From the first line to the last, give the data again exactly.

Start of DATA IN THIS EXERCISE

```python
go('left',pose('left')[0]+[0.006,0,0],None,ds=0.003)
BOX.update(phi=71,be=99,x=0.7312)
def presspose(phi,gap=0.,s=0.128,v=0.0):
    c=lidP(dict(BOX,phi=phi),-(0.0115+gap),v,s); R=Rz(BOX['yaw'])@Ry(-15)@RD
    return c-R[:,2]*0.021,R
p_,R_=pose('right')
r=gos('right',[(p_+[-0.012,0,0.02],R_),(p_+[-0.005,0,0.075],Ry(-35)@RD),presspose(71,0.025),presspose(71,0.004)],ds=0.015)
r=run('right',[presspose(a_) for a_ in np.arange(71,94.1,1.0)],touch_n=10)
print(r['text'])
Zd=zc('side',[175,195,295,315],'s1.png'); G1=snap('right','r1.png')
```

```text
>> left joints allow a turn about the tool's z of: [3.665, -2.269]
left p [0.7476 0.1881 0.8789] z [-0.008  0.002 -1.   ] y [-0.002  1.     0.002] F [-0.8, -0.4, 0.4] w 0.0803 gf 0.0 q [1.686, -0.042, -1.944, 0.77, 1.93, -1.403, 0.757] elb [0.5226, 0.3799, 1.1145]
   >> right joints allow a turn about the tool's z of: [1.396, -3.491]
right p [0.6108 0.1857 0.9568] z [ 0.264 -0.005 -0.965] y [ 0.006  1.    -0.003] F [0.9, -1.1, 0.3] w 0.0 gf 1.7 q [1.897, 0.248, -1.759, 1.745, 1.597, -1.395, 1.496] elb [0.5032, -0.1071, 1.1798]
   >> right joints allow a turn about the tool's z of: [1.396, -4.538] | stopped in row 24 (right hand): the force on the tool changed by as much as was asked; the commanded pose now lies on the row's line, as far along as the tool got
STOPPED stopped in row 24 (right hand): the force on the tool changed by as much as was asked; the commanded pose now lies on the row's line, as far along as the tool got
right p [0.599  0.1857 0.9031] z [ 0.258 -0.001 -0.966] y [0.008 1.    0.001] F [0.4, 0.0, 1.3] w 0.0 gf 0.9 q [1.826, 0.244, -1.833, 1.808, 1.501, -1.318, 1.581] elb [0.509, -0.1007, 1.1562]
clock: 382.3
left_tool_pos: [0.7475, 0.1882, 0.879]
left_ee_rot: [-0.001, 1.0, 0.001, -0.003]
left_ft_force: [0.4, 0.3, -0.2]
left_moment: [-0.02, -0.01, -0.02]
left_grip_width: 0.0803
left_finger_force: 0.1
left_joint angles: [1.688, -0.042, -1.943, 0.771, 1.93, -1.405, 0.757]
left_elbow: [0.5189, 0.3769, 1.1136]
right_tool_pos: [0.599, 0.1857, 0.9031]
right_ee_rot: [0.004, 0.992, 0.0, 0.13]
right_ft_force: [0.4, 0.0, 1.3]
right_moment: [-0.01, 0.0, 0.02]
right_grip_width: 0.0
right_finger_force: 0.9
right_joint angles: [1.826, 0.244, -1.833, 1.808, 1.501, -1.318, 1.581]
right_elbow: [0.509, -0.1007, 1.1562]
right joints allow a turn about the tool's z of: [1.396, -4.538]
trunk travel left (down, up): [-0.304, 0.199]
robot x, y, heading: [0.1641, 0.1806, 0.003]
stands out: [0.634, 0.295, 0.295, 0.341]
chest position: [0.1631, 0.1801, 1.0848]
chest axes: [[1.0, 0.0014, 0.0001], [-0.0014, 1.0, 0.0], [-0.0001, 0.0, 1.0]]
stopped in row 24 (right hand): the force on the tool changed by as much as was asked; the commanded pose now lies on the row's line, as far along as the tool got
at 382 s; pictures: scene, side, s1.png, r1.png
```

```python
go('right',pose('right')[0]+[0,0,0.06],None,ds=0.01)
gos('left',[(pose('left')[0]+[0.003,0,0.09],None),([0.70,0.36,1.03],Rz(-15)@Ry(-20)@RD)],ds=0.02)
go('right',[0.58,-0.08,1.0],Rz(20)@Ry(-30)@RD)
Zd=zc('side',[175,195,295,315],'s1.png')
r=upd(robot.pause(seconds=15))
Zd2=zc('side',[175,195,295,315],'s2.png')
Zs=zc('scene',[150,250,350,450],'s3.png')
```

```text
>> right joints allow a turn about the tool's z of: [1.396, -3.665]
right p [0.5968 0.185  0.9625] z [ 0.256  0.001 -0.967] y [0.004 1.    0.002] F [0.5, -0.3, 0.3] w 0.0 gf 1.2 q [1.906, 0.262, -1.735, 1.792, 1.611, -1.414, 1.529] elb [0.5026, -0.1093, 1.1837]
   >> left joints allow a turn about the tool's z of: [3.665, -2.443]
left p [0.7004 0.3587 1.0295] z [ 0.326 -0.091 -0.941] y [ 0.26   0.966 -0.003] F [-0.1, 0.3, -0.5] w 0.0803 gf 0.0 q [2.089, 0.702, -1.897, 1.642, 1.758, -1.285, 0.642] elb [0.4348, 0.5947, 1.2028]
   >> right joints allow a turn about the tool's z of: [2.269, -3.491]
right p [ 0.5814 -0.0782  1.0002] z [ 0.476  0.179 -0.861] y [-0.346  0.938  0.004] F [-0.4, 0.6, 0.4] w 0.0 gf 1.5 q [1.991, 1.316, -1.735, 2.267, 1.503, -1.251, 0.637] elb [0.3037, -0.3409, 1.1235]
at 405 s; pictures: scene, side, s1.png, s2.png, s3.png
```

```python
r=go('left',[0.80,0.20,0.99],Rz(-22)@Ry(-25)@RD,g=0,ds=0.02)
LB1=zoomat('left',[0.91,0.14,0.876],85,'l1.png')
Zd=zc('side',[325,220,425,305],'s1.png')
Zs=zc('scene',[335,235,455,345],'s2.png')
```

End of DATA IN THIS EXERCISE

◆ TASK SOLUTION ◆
```python
go('left',pose('left')[0]+[0.006,0,0],None,ds=0.003)
BOX.update(phi=71,be=99,x=0.7312)
def presspose(phi,gap=0.,s=0.128,v=0.0):
    c=lidP(dict(BOX,phi=phi),-(0.0115+gap),v,s); R=Rz(BOX['yaw'])@Ry(-15)@RD
    return c-R[:,2]*0.021,R
p_,R_=pose('right')
r=gos('right',[(p_+[-0.012,0,0.02],R_),(p_+[-0.005,0,0.075],Ry(-35)@RD),presspose(71,0.025),presspose(71,0.004)],ds=0.015)
r=run('right',[presspose(a_) for a_ in np.arange(71,94.1,1.0)],touch_n=10)
print(r['text'])
Zd=zc('side',[175,195,295,315],'s1.png'); G1=snap('right','r1.png')
```

```text
>> left joints allow a turn about the tool's z of: [3.665, -2.269]
left p [0.7476 0.1881 0.8789] z [-0.008  0.002 -1.   ] y [-0.002  1.     0.002] F [-0.8, -0.4, 0.4] w 0.0803 gf 0.0 q [1.686, -0.042, -1.944, 0.77, 1.93, -1.403, 0.757] elb [0.5226, 0.3799, 1.1145]
   >> right joints allow a turn about the tool's z of: [1.396, -3.491]
right p [0.6108 0.1857 0.9568] z [ 0.264 -0.005 -0.965] y [ 0.006  1.    -0.003] F [0.9, -1.1, 0.3] w 0.0 gf 1.7 q [1.897, 0.248, -1.759, 1.745, 1.597, -1.395, 1.496] elb [0.5032, -0.1071, 1.1798]
   >> right joints allow a turn about the tool's z of: [1.396, -4.538] | stopped in row 24 (right hand): the force on the tool changed by as much as was asked; the commanded pose now lies on the row's line, as far along as the tool got
STOPPED stopped in row 24 (right hand): the force on the tool changed by as much as was asked; the commanded pose now lies on the row's line, as far along as the tool got
right p [0.599  0.1857 0.9031] z [ 0.258 -0.001 -0.966] y [0.008 1.    0.001] F [0.4, 0.0, 1.3] w 0.0 gf 0.9 q [1.826, 0.244, -1.833, 1.808, 1.501, -1.318, 1.581] elb [0.509, -0.1007, 1.1562]
clock: 382.3
left_tool_pos: [0.7475, 0.1882, 0.879]
left_ee_rot: [-0.001, 1.0, 0.001, -0.003]
left_ft_force: [0.4, 0.3, -0.2]
left_moment: [-0.02, -0.01, -0.02]
left_grip_width: 0.0803
left_finger_force: 0.1
left_joint angles: [1.688, -0.042, -1.943, 0.771, 1.93, -1.405, 0.757]
left_elbow: [0.5189, 0.3769, 1.1136]
right_tool_pos: [0.599, 0.1857, 0.9031]
right_ee_rot: [0.004, 0.992, 0.0, 0.13]
right_ft_force: [0.4, 0.0, 1.3]
right_moment: [-0.01, 0.0, 0.02]
right_grip_width: 0.0
right_finger_force: 0.9
right_joint angles: [1.826, 0.244, -1.833, 1.808, 1.501, -1.318, 1.581]
right_elbow: [0.509, -0.1007, 1.1562]
right joints allow a turn about the tool's z of: [1.396, -4.538]
trunk travel left (down, up): [-0.304, 0.199]
robot x, y, heading: [0.1641, 0.1806, 0.003]
stands out: [0.634, 0.295, 0.295, 0.341]
chest position: [0.1631, 0.1801, 1.0848]
chest axes: [[1.0, 0.0014, 0.0001], [-0.0014, 1.0, 0.0], [-0.0001, 0.0, 1.0]]
stopped in row 24 (right hand): the force on the tool changed by as much as was asked; the commanded pose now lies on the row's line, as far along as the tool got
at 382 s; pictures: scene, side, s1.png, r1.png
```

```python
go('right',pose('right')[0]+[0,0,0.06],None,ds=0.01)
gos('left',[(pose('left')[0]+[0.003,0,0.09],None),([0.70,0.36,1.03],Rz(-15)@Ry(-20)@RD)],ds=0.02)
go('right',[0.58,-0.08,1.0],Rz(20)@Ry(-30)@RD)
Zd=zc('side',[175,195,295,315],'s1.png')
r=upd(robot.pause(seconds=15))
Zd2=zc('side',[175,195,295,315],'s2.png')
Zs=zc('scene',[150,250,350,450],'s3.png')
```

```text
>> right joints allow a turn about the tool's z of: [1.396, -3.665]
right p [0.5968 0.185  0.9625] z [ 0.256  0.001 -0.967] y [0.004 1.    0.002] F [0.5, -0.3, 0.3] w 0.0 gf 1.2 q [1.906, 0.262, -1.735, 1.792, 1.611, -1.414, 1.529] elb [0.5026, -0.1093, 1.1837]
   >> left joints allow a turn about the tool's z of: [3.665, -2.443]
left p [0.7004 0.3587 1.0295] z [ 0.326 -0.091 -0.941] y [ 0.26   0.966 -0.003] F [-0.1, 0.3, -0.5] w 0.0803 gf 0.0 q [2.089, 0.702, -1.897, 1.642, 1.758, -1.285, 0.642] elb [0.4348, 0.5947, 1.2028]
   >> right joints allow a turn about the tool's z of: [2.269, -3.491]
right p [ 0.5814 -0.0782  1.0002] z [ 0.476  0.179 -0.861] y [-0.346  0.938  0.004] F [-0.4, 0.6, 0.4] w 0.0 gf 1.5 q [1.991, 1.316, -1.735, 2.267, 1.503, -1.251, 0.637] elb [0.3037, -0.3409, 1.1235]
at 405 s; pictures: scene, side, s1.png, s2.png, s3.png
```

```python
r=go('left',[0.80,0.20,0.99],Rz(-22)@Ry(-25)@RD,g=0,ds=0.02)
LB1=zoomat('left',[0.91,0.14,0.876],85,'l1.png')
Zd=zc('side',[325,220,425,305],'s1.png')
Zs=zc('scene',[335,235,455,345],'s2.png')
```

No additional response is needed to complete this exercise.